Take time to remember on Memorial Day

Published 4:13 pm Wednesday, May 21, 2003

By By ROBERT BLANKENSHIP - Managing Editor
This weekend, families, friends and communities across our nation will congregate to celebrate Memorial Day. For many, the holiday this year has taken on a new meaning as they now know what it is like to fear for the safety of a loved one who is fighting in an armed conflict.
Memorial Day, originally called Decoration Day, is a day of remembrance for those who have died in our nation's service. There are varied stories about its beginning, with over two dozen cities and towns said to be the birthplace of Memorial Day.
There is some evidence that points to organized women's groups of the South who decorated graves before the end of the Civil War. But, in May 1966, President Lyndon Johnson declared Waterloo, N.Y. the official birthplace of Memorial Day.
It's difficult to prove the origins of the day. It is more likely that it had many separate beginnings.
The first Memorial Day was officially proclaimed on May 5, 1868 by General John Logan, national commander of the Grand Army of the Republic, in his General Order No. 11, and was first observed on May 30, 1868, when flowers were placed on the graves of Union and Confederate soldiers at Arlington National Cemetery. The first state to officially recognize the holiday was New York in 1873. By 1890 it was recognized by all of the northern states. The South refused to acknowledge the day, honoring their dead on separate days until after World War I - when the holiday changed from honoring just those who died fighting in the Civil War to honoring Americans who died fighting in any war.

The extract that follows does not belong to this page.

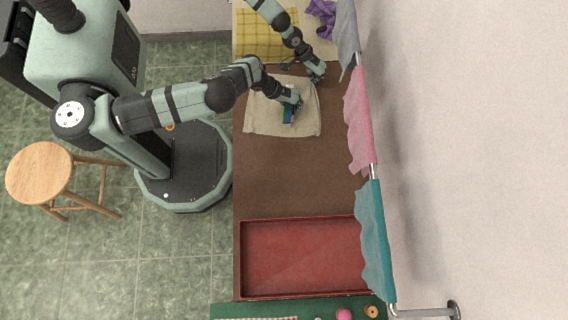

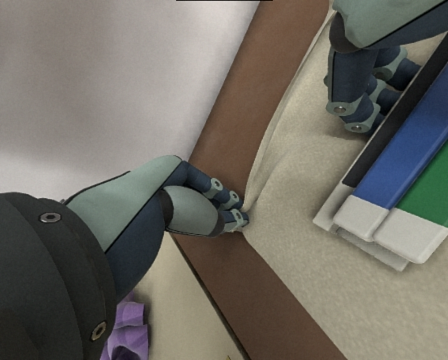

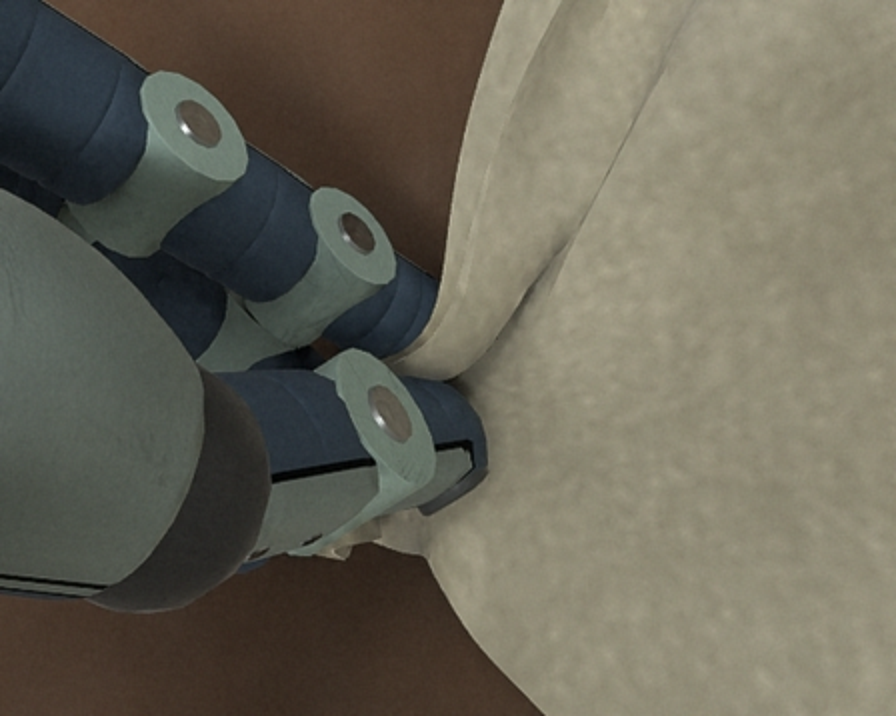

But now the holiday is an American staple, celebrated in almost every state on the last Monday in May. That day became the official holiday of Memorial Day when it was passed by Congress with the National Holiday Act, P.L. 90 – 363, in 1971 to ensure a three day weekend for Federal holidays.
Although several southern states have an additional holiday for honoring the Confederate war dead: January 19 in Texas, April 26 in Alabama, Florida, Georgia, and Mississippi; May 10 in South Carolina; and June 3 (Jefferson Davis' birthday) in Louisiana and Tennessee.
After events of the past several years, it seems that Memorial Day is more important than ever. To take time to remember those who fought and died for our nation's causes is something we often take for granted. In December 2000, President Bill Clinton passed a resolution asking Americans to re-educate themselves about Memorial Day by offering a "Moment of Remembrance." Part of a memorandum signed by Clinton read as follows:
Let us all take a moment this Memorial Day to remember and thank those who fought and died for the American way of life. These soldiers gave their lives for our freedom, the least we can do is give them a few moments of our own time.